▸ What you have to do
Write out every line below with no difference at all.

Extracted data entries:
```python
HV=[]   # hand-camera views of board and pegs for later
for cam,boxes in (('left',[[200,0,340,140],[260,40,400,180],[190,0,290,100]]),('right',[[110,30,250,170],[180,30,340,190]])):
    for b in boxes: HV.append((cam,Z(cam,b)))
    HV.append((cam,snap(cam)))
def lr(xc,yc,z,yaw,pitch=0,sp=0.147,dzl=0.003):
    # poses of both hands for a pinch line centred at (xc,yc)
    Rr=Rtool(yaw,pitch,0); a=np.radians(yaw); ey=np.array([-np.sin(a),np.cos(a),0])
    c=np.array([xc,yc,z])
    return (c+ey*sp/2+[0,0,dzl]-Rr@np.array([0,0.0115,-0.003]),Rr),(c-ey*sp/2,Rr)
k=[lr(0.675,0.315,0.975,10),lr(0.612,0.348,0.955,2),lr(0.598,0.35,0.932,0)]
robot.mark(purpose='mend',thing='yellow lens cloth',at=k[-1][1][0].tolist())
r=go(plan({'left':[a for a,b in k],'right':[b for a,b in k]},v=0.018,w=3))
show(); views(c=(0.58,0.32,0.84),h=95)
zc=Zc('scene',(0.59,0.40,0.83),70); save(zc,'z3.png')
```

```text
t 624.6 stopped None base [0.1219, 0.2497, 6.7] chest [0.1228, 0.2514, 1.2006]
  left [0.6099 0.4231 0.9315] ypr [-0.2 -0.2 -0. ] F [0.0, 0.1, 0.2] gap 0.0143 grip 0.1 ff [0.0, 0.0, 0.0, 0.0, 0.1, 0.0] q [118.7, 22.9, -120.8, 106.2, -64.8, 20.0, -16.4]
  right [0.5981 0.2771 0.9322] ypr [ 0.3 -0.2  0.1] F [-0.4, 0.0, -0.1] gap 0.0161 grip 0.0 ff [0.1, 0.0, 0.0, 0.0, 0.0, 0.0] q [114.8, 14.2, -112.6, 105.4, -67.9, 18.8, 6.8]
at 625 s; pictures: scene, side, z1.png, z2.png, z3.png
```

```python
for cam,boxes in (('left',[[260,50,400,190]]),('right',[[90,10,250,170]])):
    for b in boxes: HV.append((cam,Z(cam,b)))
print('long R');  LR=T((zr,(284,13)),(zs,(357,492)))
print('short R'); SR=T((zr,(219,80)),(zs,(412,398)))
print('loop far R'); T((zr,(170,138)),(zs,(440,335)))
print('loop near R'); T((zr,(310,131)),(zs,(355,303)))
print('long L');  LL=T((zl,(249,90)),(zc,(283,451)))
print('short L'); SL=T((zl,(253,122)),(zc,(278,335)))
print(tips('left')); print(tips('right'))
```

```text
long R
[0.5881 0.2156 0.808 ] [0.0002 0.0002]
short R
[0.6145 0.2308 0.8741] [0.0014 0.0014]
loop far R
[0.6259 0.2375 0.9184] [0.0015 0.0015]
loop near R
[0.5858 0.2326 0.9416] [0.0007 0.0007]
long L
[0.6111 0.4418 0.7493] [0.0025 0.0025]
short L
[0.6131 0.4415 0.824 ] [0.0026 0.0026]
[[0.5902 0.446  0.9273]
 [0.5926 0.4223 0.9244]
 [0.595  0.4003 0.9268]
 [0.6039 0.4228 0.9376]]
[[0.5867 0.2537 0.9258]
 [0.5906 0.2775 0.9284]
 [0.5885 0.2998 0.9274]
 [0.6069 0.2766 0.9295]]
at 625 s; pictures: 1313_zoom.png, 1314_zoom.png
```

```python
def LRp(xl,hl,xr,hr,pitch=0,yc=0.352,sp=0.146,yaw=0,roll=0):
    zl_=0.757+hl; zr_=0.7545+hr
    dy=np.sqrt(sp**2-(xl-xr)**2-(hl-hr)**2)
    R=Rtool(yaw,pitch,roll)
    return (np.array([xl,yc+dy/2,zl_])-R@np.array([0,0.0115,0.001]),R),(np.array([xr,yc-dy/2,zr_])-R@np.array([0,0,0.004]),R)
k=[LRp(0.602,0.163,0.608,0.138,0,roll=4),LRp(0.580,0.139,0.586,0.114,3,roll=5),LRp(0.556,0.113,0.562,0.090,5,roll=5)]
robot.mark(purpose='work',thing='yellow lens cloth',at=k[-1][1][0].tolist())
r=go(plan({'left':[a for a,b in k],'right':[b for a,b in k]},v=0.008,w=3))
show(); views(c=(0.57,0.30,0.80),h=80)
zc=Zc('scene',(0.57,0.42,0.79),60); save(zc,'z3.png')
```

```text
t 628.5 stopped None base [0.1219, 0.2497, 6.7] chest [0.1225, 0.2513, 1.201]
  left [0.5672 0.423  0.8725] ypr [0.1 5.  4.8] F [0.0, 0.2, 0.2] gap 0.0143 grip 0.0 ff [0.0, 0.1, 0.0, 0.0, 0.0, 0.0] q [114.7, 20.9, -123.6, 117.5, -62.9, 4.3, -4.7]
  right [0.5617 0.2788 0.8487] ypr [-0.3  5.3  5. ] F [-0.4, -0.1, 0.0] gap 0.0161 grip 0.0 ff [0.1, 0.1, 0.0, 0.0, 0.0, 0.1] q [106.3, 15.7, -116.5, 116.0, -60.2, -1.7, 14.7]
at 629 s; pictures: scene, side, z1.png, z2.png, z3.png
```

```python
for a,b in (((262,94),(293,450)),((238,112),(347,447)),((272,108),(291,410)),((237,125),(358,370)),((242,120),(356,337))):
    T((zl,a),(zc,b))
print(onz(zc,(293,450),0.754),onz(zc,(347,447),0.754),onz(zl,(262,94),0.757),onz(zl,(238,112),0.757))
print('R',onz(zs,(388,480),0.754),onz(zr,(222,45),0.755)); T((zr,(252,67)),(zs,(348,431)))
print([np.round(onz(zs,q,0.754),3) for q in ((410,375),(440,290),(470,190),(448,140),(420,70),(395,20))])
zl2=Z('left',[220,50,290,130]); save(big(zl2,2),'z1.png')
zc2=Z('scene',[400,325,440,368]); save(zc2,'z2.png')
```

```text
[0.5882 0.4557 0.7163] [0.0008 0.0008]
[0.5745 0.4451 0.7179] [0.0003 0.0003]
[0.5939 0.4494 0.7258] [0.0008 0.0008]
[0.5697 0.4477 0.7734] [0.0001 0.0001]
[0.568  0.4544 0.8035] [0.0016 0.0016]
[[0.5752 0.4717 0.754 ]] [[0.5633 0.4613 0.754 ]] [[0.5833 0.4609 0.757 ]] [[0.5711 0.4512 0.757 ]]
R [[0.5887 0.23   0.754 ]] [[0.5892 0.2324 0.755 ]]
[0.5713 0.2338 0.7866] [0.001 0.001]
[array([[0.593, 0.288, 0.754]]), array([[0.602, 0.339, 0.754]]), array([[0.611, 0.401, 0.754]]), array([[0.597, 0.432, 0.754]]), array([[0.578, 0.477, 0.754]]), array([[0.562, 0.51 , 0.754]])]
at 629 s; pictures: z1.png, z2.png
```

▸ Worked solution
```python
HV=[]   # hand-camera views of board and pegs for later
for cam,boxes in (('left',[[200,0,340,140],[260,40,400,180],[190,0,290,100]]),('right',[[110,30,250,170],[180,30,340,190]])):
    for b in boxes: HV.append((cam,Z(cam,b)))
    HV.append((cam,snap(cam)))
def lr(xc,yc,z,yaw,pitch=0,sp=0.147,dzl=0.003):
    # poses of both hands for a pinch line centred at (xc,yc)
    Rr=Rtool(yaw,pitch,0); a=np.radians(yaw); ey=np.array([-np.sin(a),np.cos(a),0])
    c=np.array([xc,yc,z])
    return (c+ey*sp/2+[0,0,dzl]-Rr@np.array([0,0.0115,-0.003]),Rr),(c-ey*sp/2,Rr)
k=[lr(0.675,0.315,0.975,10),lr(0.612,0.348,0.955,2),lr(0.598,0.35,0.932,0)]
robot.mark(purpose='mend',thing='yellow lens cloth',at=k[-1][1][0].tolist())
r=go(plan({'left':[a for a,b in k],'right':[b for a,b in k]},v=0.018,w=3))
show(); views(c=(0.58,0.32,0.84),h=95)
zc=Zc('scene',(0.59,0.40,0.83),70); save(zc,'z3.png')
```

```text
t 624.6 stopped None base [0.1219, 0.2497, 6.7] chest [0.1228, 0.2514, 1.2006]
  left [0.6099 0.4231 0.9315] ypr [-0.2 -0.2 -0. ] F [0.0, 0.1, 0.2] gap 0.0143 grip 0.1 ff [0.0, 0.0, 0.0, 0.0, 0.1, 0.0] q [118.7, 22.9, -120.8, 106.2, -64.8, 20.0, -16.4]
  right [0.5981 0.2771 0.9322] ypr [ 0.3 -0.2  0.1] F [-0.4, 0.0, -0.1] gap 0.0161 grip 0.0 ff [0.1, 0.0, 0.0, 0.0, 0.0, 0.0] q [114.8, 14.2, -112.6, 105.4, -67.9, 18.8, 6.8]
at 625 s; pictures: scene, side, z1.png, z2.png, z3.png
```

```python
for cam,boxes in (('left',[[260,50,400,190]]),('right',[[90,10,250,170]])):
    for b in boxes: HV.append((cam,Z(cam,b)))
print('long R');  LR=T((zr,(284,13)),(zs,(357,492)))
print('short R'); SR=T((zr,(219,80)),(zs,(412,398)))
print('loop far R'); T((zr,(170,138)),(zs,(440,335)))
print('loop near R'); T((zr,(310,131)),(zs,(355,303)))
print('long L');  LL=T((zl,(249,90)),(zc,(283,451)))
print('short L'); SL=T((zl,(253,122)),(zc,(278,335)))
print(tips('left')); print(tips('right'))
```

```text
long R
[0.5881 0.2156 0.808 ] [0.0002 0.0002]
short R
[0.6145 0.2308 0.8741] [0.0014 0.0014]
loop far R
[0.6259 0.2375 0.9184] [0.0015 0.0015]
loop near R
[0.5858 0.2326 0.9416] [0.0007 0.0007]
long L
[0.6111 0.4418 0.7493] [0.0025 0.0025]
short L
[0.6131 0.4415 0.824 ] [0.0026 0.0026]
[[0.5902 0.446  0.9273]
 [0.5926 0.4223 0.9244]
 [0.595  0.4003 0.9268]
 [0.6039 0.4228 0.9376]]
[[0.5867 0.2537 0.9258]
 [0.5906 0.2775 0.9284]
 [0.5885 0.2998 0.9274]
 [0.6069 0.2766 0.9295]]
at 625 s; pictures: 1313_zoom.png, 1314_zoom.png
```

```python
def LRp(xl,hl,xr,hr,pitch=0,yc=0.352,sp=0.146,yaw=0,roll=0):
    zl_=0.757+hl; zr_=0.7545+hr
    dy=np.sqrt(sp**2-(xl-xr)**2-(hl-hr)**2)
    R=Rtool(yaw,pitch,roll)
    return (np.array([xl,yc+dy/2,zl_])-R@np.array([0,0.0115,0.001]),R),(np.array([xr,yc-dy/2,zr_])-R@np.array([0,0,0.004]),R)
k=[LRp(0.602,0.163,0.608,0.138,0,roll=4),LRp(0.580,0.139,0.586,0.114,3,roll=5),LRp(0.556,0.113,0.562,0.090,5,roll=5)]
robot.mark(purpose='work',thing='yellow lens cloth',at=k[-1][1][0].tolist())
r=go(plan({'left':[a for a,b in k],'right':[b for a,b in k]},v=0.008,w=3))
show(); views(c=(0.57,0.30,0.80),h=80)
zc=Zc('scene',(0.57,0.42,0.79),60); save(zc,'z3.png')
```

```text
t 628.5 stopped None base [0.1219, 0.2497, 6.7] chest [0.1225, 0.2513, 1.201]
  left [0.5672 0.423  0.8725] ypr [0.1 5.  4.8] F [0.0, 0.2, 0.2] gap 0.0143 grip 0.0 ff [0.0, 0.1, 0.0, 0.0, 0.0, 0.0] q [114.7, 20.9, -123.6, 117.5, -62.9, 4.3, -4.7]
  right [0.5617 0.2788 0.8487] ypr [-0.3  5.3  5. ] F [-0.4, -0.1, 0.0] gap 0.0161 grip 0.0 ff [0.1, 0.1, 0.0, 0.0, 0.0, 0.1] q [106.3, 15.7, -116.5, 116.0, -60.2, -1.7, 14.7]
at 629 s; pictures: scene, side, z1.png, z2.png, z3.png
```

```python
for a,b in (((262,94),(293,450)),((238,112),(347,447)),((272,108),(291,410)),((237,125),(358,370)),((242,120),(356,337))):
    T((zl,a),(zc,b))
print(onz(zc,(293,450),0.754),onz(zc,(347,447),0.754),onz(zl,(262,94),0.757),onz(zl,(238,112),0.757))
print('R',onz(zs,(388,480),0.754),onz(zr,(222,45),0.755)); T((zr,(252,67)),(zs,(348,431)))
print([np.round(onz(zs,q,0.754),3) for q in ((410,375),(440,290),(470,190),(448,140),(420,70),(395,20))])
zl2=Z('left',[220,50,290,130]); save(big(zl2,2),'z1.png')
zc2=Z('scene',[400,325,440,368]); save(zc2,'z2.png')
```

```text
[0.5882 0.4557 0.7163] [0.0008 0.0008]
[0.5745 0.4451 0.7179] [0.0003 0.0003]
[0.5939 0.4494 0.7258] [0.0008 0.0008]
[0.5697 0.4477 0.7734] [0.0001 0.0001]
[0.568  0.4544 0.8035] [0.0016 0.0016]
[[0.5752 0.4717 0.754 ]] [[0.5633 0.4613 0.754 ]] [[0.5833 0.4609 0.757 ]] [[0.5711 0.4512 0.757 ]]
R [[0.5887 0.23   0.754 ]] [[0.5892 0.2324 0.755 ]]
[0.5713 0.2338 0.7866] [0.001 0.001]
[array([[0.593, 0.288, 0.754]]), array([[0.602, 0.339, 0.754]]), array([[0.611, 0.401, 0.754]]), array([[0.597, 0.432, 0.754]]), array([[0.578, 0.477, 0.754]]), array([[0.562, 0.51 , 0.754]])]
at 629 s; pictures: z1.png, z2.png
```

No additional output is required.